Возможно в то же время, – рассуждал я с собой, – что он вовсе не злой, а очень даже добрый и хорошего характера (каким знал его я за короткие дни начавшейся дружбы), только миром обиженный, и оттого на мир злой. Кто его обидел, и что явилось причиной той озлобленности, с которой временами начинал говорить Даня, срываясь на ничтожном предмете, я пока не знал, и предполагал дознаться истины, когда мы станем накоротке.
Он трогательно и подчеркнуто, чтобы я видел, заботился обо мне. Он покупал кофей и пиво, ловко (впрочем, как и все студенты «Комсы», выдрессированные на зачете по манерам) подносил огонь к сигарете. Временами его хлопоты приобретали гротескный характер. “Осторожно, – останавливал он меня, когда я залихватски тушил бычок о каблук, – Вы не знаете... Там биополе, всякие узлы, – вы их сигаретой прожигаете, там знаете, какая температура? Вот”. Это было бесконечно мило. Признаться, так обо мне никогда не заботились. Тем паче новые люди.
Он был близорук – физически близорук и весьма сильно. Очки он разбил, как бил их всегда, привычно и со смехом.
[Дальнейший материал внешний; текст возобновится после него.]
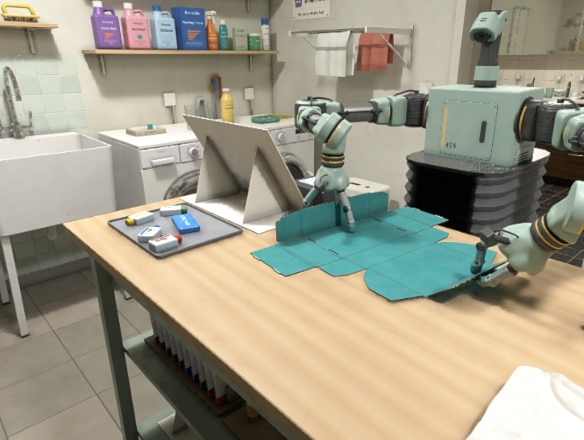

Когда же я, видимо, уже ох как не первый, посоветовал ему приобрести контактные линзы (они бы не уродовали его наружность), то он возразил, дескать, непременно по пьяни спустит их в унитаз. Он любил выпить, даже пить, и своей способностью пить много, запойно, похвалялся. Обычная юношеская бравада.
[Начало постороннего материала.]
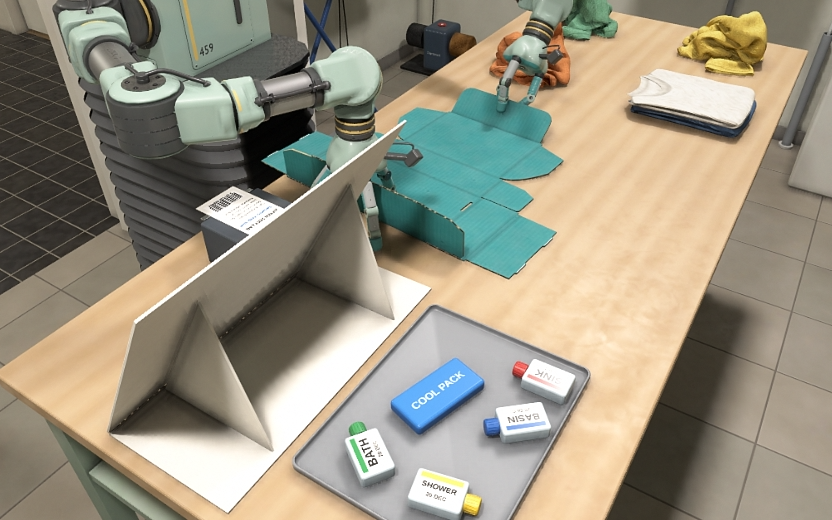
Еще он желал казаться и считал себя сладострастником. Нацелив близорукий взгляд в почтенную матрону с сумками или школьницу на роликах, он издалека начинал говорить сальности и придавал лицу гадкое выражение. Против обыкновения, я снисходительно прощал ему. Об этом Федор Михайлович хорошо писал: “Чистые в душе и сердце мальчики... очень часто любят говорить между собою и даже вслух такие вещи, картины и образы, о которых не всегда заговорят даже солдаты... Нравственного разврата тут, пожалуй, еще нет, цинизма тоже нет настоящего, развратного, внутреннего, но есть наружный, и он-то считается у них нередко чем-то даже деликатным, тонким, молодецким и достойным подражания” (В “Карамазовых”). Думается, здесь работал тот же механизм, и я с педагогическим спокойствием слушал Данины сентенции о таинствах пола, вставляя разве что “ну-ну” или “да уж ладно”. В его охоте говорить развязности я усматривал (что было бы для него неожиданностью) проявление целомудрия – да-да, как ни покажется странным. Я видел, что в жизни он не распущен, или, во всяком случае, таковым не выглядит. В конце концов, я слышал только слова и мог интерпретировать их в желательном для себя смысле.
Единственное, что казалось мне в нем излишним, так это способность к банальным фразам и невыразительный, бледный язык. Он с трудом понимал игру слов и зачастую в моей иронии, в угоду ему, не всегда тонкой, читал смысл серьезный и обратный тому, который я стремился донести. Приходилось объяснять ему, что же, собственно, я хотел изъявить – он покачивал головой. Впрочем, и это не было страшно. Для подростков, только начавших познавать мир, банальность кажется истиной, да и вообще, руку к сердцу – любая истина банальна, как и та, что заключена в этой фразе.
Способность говорить невыразительным языком, употребляя слова в первом словарном значении, а также иные его суждения – верные, но не остроумные, изобличали в нем человека здравого, но ординарного ума.